- Location of Herat Province in Afghanistan
- Location: Herat, Afghanistan
- Date: 13 September 2013 5.30 am
- Target: U.S. consulate
- Attack type: Truck bombing, mass shooting
- Weapons: Truck bomb, assault rifles, RPGs
- Deaths: 8 attackers, 8 guards, and 1 Afghan policeman
- Injured: 20
- Perpetrators: Taliban

= 2013 Herat US consulate attack =

Taliban attack in Afghanistan

The U.S. consulate in Herat, Afghanistan was attacked on September 13, 2013, by a group of Taliban militants. Reports indicated that the assault began at 5:30 am on the front gate of the consulate. A large truck drove up to the consulate's primary vehicle entry point and detonated a massive improvised explosive charge, causing extensive damage.

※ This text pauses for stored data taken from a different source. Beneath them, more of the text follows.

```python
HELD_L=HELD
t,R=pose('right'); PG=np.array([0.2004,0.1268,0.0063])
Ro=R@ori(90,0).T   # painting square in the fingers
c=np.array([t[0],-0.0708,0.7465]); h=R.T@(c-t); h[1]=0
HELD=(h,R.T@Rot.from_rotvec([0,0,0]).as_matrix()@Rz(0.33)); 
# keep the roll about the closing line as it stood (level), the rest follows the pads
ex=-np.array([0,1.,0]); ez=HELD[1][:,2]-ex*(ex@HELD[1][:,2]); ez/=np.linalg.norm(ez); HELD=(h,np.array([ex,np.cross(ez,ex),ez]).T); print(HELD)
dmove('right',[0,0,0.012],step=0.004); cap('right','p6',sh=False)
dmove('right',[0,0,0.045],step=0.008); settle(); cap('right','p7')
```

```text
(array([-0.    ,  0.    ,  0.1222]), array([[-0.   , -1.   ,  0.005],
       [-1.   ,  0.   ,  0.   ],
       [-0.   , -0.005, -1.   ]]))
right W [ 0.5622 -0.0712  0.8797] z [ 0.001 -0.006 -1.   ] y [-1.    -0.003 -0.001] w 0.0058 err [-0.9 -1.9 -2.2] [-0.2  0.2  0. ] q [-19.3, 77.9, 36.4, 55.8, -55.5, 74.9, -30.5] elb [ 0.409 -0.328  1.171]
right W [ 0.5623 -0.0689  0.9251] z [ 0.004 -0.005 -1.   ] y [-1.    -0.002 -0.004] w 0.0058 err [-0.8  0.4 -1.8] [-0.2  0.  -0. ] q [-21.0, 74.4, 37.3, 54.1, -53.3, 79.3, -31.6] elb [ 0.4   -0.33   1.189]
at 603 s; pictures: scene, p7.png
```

A minivan carrying an assault team armed with assault rifles and rocket-propelled grenades arrived and opened fire, moving into the consulate compound. Then, the driver of the minivan ignited a bomb inside the minivan, which exploded a short time afterwards. Eight Afghan members of the consulate's guard force and one Afghan police officer were killed. An unknown number of bystanders were wounded. A gun battle ensued, and all seven attackers were killed. No Americans were killed or seriously injured. The U.S. Department of State awarded Heroism Awards to several of the consulate's defenders.

The Taliban took credit for the attack in an emailed statement.

In a press release, the United Nations condemned the attack "in the strongest terms."